- Date: 7–13 April
- Edition: 14th (ATP) / 7th (WTA)
- Surface: Clay / outdoor
- Location: Oeiras, Portugal

Champions

Men's singles
- Nikolay Davydenko

Women's singles
- Magüi Serna

Men's doubles
- Mahesh Bhupathi / Max Mirnyi

Women's doubles
- Petra Mandula / Patricia Wartusch
- ← 2002 · Estoril Open · 2004 →

= 2003 Estoril Open =

The 2003 Estoril Open was a tennis tournament played on outdoor clay courts at the Estoril Court Central in Oeiras in Portugal that was part of the International Series of the 2003 ATP Tour and of Tier IV of the 2003 WTA Tour.
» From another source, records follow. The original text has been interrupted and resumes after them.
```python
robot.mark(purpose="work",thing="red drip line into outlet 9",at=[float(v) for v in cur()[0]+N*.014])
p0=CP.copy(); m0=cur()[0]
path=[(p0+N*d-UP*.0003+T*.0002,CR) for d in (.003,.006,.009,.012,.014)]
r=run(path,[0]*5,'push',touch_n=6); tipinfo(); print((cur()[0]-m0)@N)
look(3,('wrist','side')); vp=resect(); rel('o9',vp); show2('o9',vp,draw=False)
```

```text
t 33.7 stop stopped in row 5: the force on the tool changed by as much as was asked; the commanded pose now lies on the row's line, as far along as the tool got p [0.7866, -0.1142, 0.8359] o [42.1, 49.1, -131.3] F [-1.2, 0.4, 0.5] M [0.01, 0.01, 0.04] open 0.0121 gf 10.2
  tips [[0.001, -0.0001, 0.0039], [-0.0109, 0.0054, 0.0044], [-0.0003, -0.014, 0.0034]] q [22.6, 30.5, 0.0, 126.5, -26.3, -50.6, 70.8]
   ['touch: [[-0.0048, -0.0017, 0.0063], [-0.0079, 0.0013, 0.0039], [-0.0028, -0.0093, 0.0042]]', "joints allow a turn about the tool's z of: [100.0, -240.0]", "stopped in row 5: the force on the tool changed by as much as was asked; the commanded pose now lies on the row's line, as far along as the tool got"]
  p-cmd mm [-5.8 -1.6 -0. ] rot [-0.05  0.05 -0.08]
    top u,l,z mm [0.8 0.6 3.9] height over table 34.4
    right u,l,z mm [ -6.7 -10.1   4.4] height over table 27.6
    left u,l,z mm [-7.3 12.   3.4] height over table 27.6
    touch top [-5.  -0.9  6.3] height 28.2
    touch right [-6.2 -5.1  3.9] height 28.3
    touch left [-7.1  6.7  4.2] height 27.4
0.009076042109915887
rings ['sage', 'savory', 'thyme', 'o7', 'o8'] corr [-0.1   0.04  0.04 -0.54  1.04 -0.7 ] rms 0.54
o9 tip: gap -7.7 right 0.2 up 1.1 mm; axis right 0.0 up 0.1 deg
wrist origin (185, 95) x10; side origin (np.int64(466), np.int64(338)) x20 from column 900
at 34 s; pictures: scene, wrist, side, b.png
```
The tournament ran from 7 April until 13 April 2003. Nikolay Davydenko and Magüi Serna won the singles title.

==Finals==

===Men's singles===

RUS Nikolay Davydenko defeated ARG Agustín Calleri 6–4, 6–3
- It was Davydenko's 2nd title of the year and the 2nd of his career.

===Women's singles===

ESP Magüi Serna defeated GER Julia Schruff 6–4, 6–1
- It was Serna's 1st title of the year and the 3rd of her career.

===Men's doubles===

IND Mahesh Bhupathi / BLR Max Mirnyi defeated ARG Lucas Arnold / ARG Mariano Hood 6–1, 6–2
- It was Bhupathi's 1st title of the year and the 27th of his career. It was Mirnyi's 3rd title of the year and the 16th of his career.

===Women's doubles===

HUN Petra Mandula / AUT Patricia Wartusch defeated EST Maret Ani / SUI Emmanuelle Gagliardi 6–7^{(3–7)}, 7–6^{(7–3)}, 6–2
- It was Mandula's 1st title of the year and the 4th of her career. It was Wartusch's 1st title of the year and the 7th of her career.